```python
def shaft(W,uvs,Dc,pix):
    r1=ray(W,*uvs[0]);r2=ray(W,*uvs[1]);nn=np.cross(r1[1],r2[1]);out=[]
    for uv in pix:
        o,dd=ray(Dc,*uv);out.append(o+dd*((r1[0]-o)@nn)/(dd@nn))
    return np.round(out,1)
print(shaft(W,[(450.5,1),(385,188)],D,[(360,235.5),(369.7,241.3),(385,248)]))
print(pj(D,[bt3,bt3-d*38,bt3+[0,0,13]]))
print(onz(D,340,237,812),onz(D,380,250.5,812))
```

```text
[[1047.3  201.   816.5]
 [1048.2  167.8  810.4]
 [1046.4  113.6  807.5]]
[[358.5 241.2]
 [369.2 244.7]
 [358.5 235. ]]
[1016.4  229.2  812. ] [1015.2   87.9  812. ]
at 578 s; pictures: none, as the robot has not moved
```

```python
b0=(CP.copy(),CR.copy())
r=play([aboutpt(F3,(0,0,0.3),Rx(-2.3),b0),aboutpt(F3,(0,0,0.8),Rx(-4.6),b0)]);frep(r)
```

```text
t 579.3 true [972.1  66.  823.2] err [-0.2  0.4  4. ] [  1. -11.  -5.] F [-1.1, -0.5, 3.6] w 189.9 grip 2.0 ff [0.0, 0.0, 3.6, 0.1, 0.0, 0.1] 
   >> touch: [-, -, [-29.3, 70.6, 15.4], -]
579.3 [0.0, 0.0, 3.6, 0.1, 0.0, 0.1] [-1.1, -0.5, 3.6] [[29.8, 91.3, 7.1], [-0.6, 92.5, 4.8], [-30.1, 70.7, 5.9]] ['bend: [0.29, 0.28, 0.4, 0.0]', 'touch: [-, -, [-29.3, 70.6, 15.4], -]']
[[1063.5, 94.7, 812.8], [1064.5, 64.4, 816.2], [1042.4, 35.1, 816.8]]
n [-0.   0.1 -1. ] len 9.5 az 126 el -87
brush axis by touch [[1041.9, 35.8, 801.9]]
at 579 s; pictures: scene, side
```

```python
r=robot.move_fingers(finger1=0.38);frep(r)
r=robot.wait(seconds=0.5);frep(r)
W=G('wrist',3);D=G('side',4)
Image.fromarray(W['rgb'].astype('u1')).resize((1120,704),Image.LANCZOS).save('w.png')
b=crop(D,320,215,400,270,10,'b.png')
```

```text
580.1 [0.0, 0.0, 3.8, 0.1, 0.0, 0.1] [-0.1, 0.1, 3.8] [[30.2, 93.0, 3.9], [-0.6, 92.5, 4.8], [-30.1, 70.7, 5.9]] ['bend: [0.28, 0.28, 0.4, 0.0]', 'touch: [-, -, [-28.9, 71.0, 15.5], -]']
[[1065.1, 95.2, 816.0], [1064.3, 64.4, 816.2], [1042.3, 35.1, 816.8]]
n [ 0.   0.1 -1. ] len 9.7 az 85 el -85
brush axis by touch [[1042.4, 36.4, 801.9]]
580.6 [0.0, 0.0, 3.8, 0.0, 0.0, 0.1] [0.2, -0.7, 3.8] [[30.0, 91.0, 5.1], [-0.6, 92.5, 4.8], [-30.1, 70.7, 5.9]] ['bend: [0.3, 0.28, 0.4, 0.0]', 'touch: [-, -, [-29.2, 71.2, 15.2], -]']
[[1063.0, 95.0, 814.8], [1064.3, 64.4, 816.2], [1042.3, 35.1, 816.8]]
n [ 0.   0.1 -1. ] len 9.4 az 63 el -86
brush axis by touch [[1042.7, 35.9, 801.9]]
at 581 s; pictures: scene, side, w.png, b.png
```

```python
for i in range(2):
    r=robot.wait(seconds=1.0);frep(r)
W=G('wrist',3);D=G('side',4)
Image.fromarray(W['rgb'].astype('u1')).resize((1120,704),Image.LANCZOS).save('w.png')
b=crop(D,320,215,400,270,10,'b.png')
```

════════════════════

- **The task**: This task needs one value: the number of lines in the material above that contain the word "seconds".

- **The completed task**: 2